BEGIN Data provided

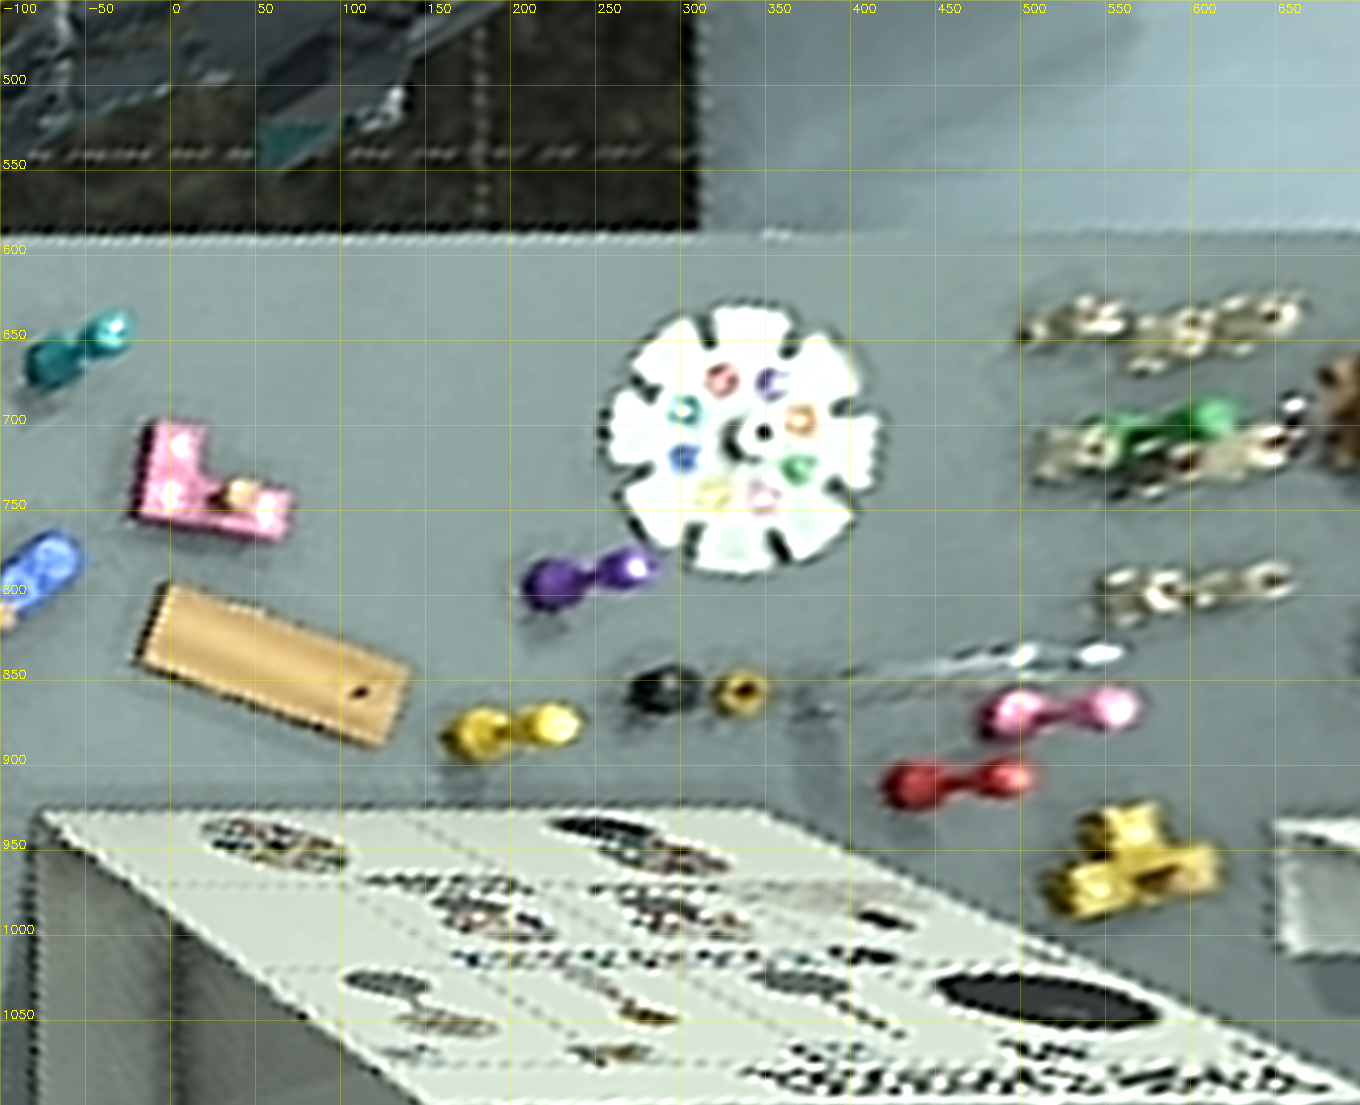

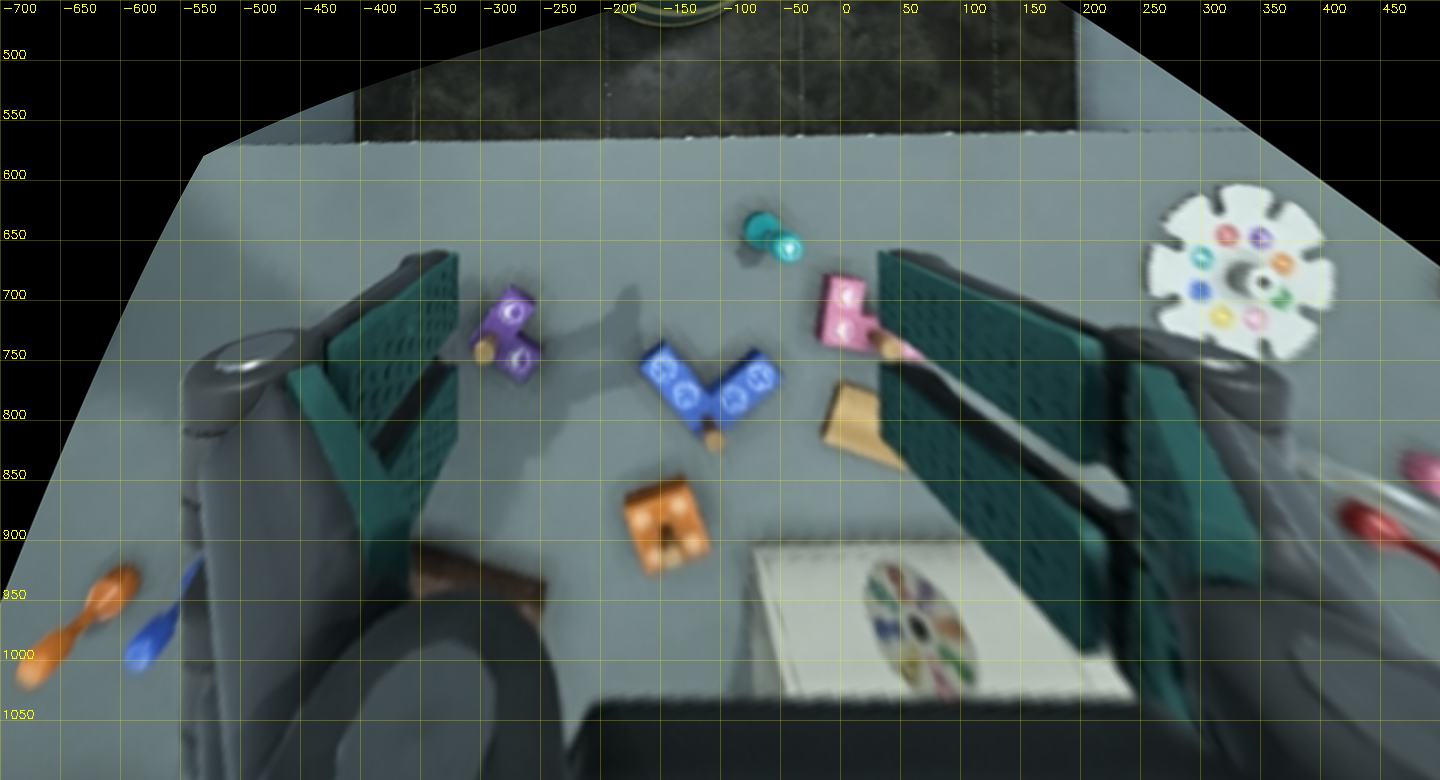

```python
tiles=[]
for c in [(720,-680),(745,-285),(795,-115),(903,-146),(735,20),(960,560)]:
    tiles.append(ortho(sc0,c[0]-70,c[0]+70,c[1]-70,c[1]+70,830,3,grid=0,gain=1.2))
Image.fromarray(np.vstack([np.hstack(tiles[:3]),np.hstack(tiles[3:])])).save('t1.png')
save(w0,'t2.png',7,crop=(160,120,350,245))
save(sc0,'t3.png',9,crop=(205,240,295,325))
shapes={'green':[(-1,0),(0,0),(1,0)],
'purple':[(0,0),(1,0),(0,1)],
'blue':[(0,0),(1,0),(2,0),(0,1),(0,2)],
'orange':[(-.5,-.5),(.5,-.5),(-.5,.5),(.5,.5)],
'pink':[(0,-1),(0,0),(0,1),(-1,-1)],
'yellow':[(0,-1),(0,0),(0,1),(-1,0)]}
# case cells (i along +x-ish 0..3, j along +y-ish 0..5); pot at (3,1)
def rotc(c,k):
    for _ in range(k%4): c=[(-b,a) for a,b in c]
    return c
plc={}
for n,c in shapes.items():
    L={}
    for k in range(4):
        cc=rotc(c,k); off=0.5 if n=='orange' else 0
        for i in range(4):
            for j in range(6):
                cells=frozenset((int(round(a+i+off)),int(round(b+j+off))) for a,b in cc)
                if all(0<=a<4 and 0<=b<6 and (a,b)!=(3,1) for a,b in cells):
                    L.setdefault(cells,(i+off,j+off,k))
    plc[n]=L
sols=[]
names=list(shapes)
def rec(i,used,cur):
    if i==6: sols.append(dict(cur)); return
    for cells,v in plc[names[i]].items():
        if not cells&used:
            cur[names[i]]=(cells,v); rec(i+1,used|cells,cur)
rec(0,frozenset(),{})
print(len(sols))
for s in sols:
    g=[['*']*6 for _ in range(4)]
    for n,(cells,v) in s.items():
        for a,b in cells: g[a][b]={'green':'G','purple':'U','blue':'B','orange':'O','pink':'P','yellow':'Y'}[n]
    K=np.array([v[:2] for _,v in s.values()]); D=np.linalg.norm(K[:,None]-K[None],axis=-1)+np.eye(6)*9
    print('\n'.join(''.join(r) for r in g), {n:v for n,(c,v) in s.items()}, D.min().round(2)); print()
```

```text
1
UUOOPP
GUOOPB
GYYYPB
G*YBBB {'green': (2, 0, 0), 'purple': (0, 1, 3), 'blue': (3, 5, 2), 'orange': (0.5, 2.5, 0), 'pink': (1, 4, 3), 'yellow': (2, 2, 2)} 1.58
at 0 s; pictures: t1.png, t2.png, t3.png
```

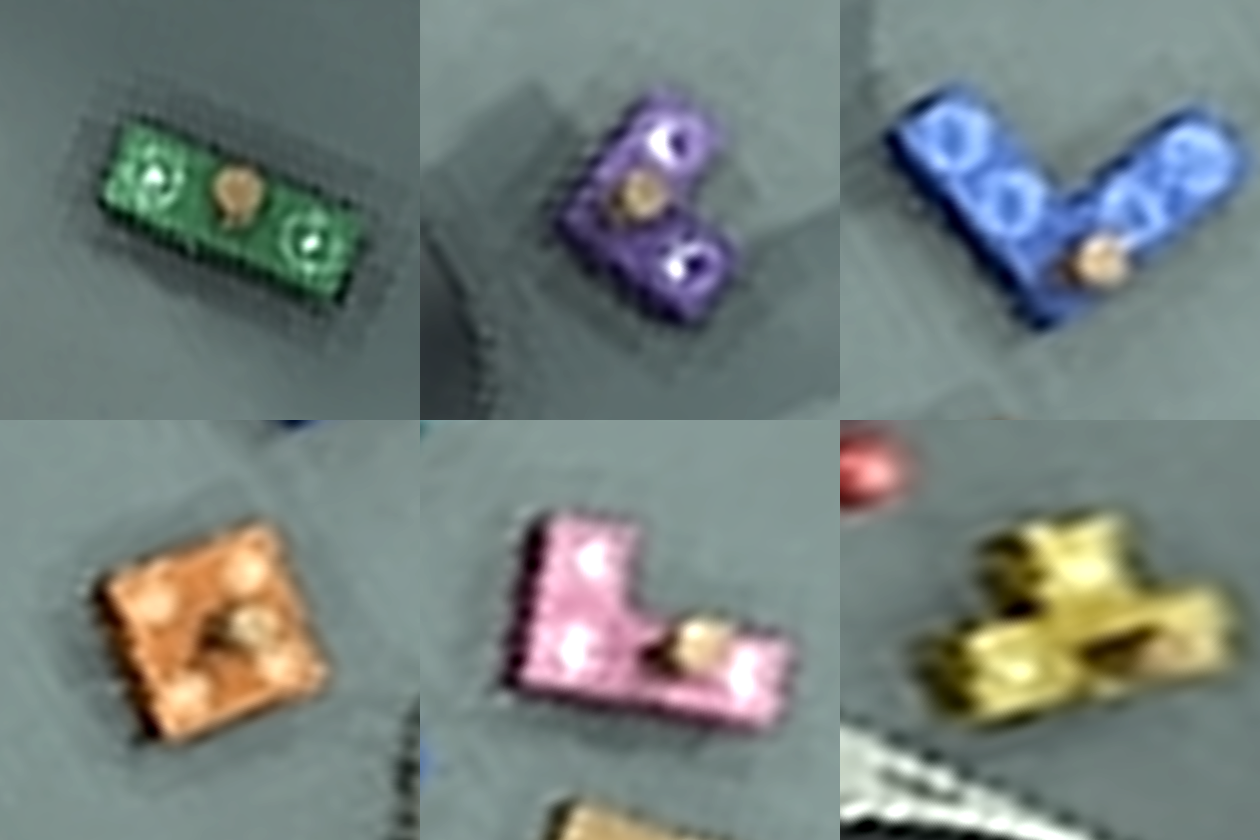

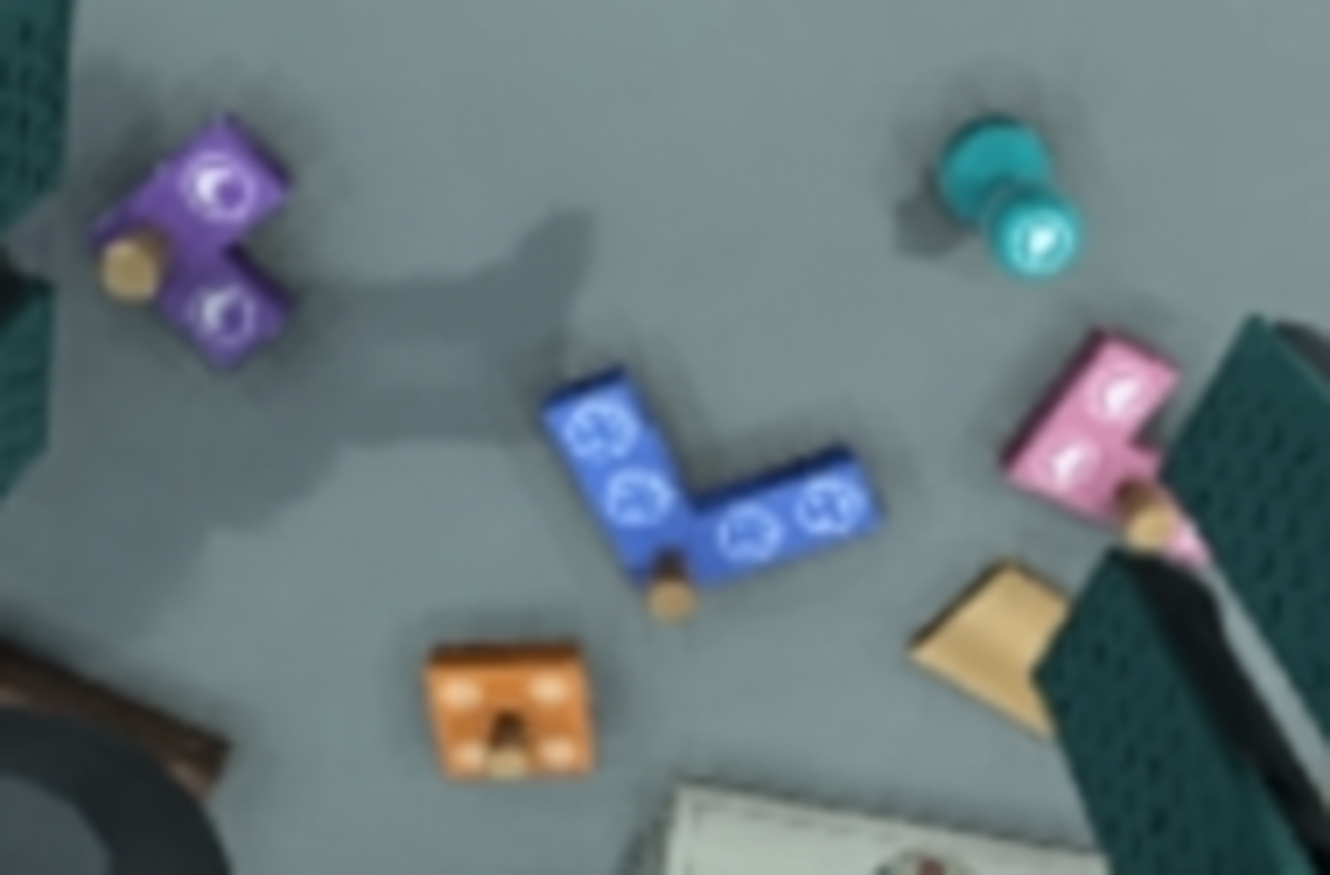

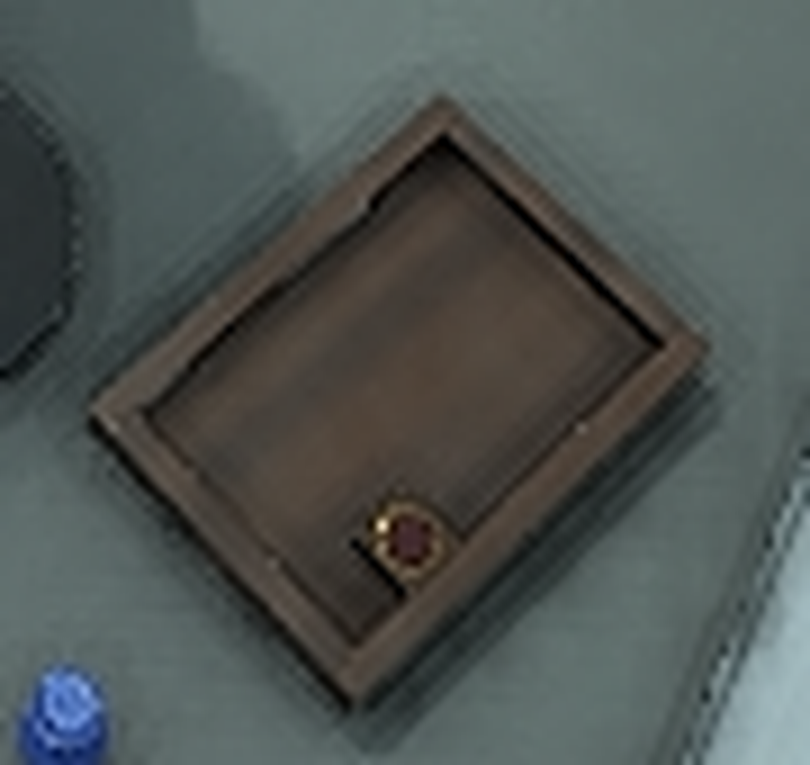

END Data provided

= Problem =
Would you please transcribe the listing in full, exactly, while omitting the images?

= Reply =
```python
tiles=[]
for c in [(720,-680),(745,-285),(795,-115),(903,-146),(735,20),(960,560)]:
    tiles.append(ortho(sc0,c[0]-70,c[0]+70,c[1]-70,c[1]+70,830,3,grid=0,gain=1.2))
Image.fromarray(np.vstack([np.hstack(tiles[:3]),np.hstack(tiles[3:])])).save('t1.png')
save(w0,'t2.png',7,crop=(160,120,350,245))
save(sc0,'t3.png',9,crop=(205,240,295,325))
shapes={'green':[(-1,0),(0,0),(1,0)],
'purple':[(0,0),(1,0),(0,1)],
'blue':[(0,0),(1,0),(2,0),(0,1),(0,2)],
'orange':[(-.5,-.5),(.5,-.5),(-.5,.5),(.5,.5)],
'pink':[(0,-1),(0,0),(0,1),(-1,-1)],
'yellow':[(0,-1),(0,0),(0,1),(-1,0)]}
# case cells (i along +x-ish 0..3, j along +y-ish 0..5); pot at (3,1)
def rotc(c,k):
    for _ in range(k%4): c=[(-b,a) for a,b in c]
    return c
plc={}
for n,c in shapes.items():
    L={}
    for k in range(4):
        cc=rotc(c,k); off=0.5 if n=='orange' else 0
        for i in range(4):
            for j in range(6):
                cells=frozenset((int(round(a+i+off)),int(round(b+j+off))) for a,b in cc)
                if all(0<=a<4 and 0<=b<6 and (a,b)!=(3,1) for a,b in cells):
                    L.setdefault(cells,(i+off,j+off,k))
    plc[n]=L
sols=[]
names=list(shapes)
def rec(i,used,cur):
    if i==6: sols.append(dict(cur)); return
    for cells,v in plc[names[i]].items():
        if not cells&used:
            cur[names[i]]=(cells,v); rec(i+1,used|cells,cur)
rec(0,frozenset(),{})
print(len(sols))
for s in sols:
    g=[['*']*6 for _ in range(4)]
    for n,(cells,v) in s.items():
        for a,b in cells: g[a][b]={'green':'G','purple':'U','blue':'B','orange':'O','pink':'P','yellow':'Y'}[n]
    K=np.array([v[:2] for _,v in s.values()]); D=np.linalg.norm(K[:,None]-K[None],axis=-1)+np.eye(6)*9
    print('\n'.join(''.join(r) for r in g), {n:v for n,(c,v) in s.items()}, D.min().round(2)); print()
```

```text
1
UUOOPP
GUOOPB
GYYYPB
G*YBBB {'green': (2, 0, 0), 'purple': (0, 1, 3), 'blue': (3, 5, 2), 'orange': (0.5, 2.5, 0), 'pink': (1, 4, 3), 'yellow': (2, 2, 2)} 1.58
at 0 s; pictures: t1.png, t2.png, t3.png
```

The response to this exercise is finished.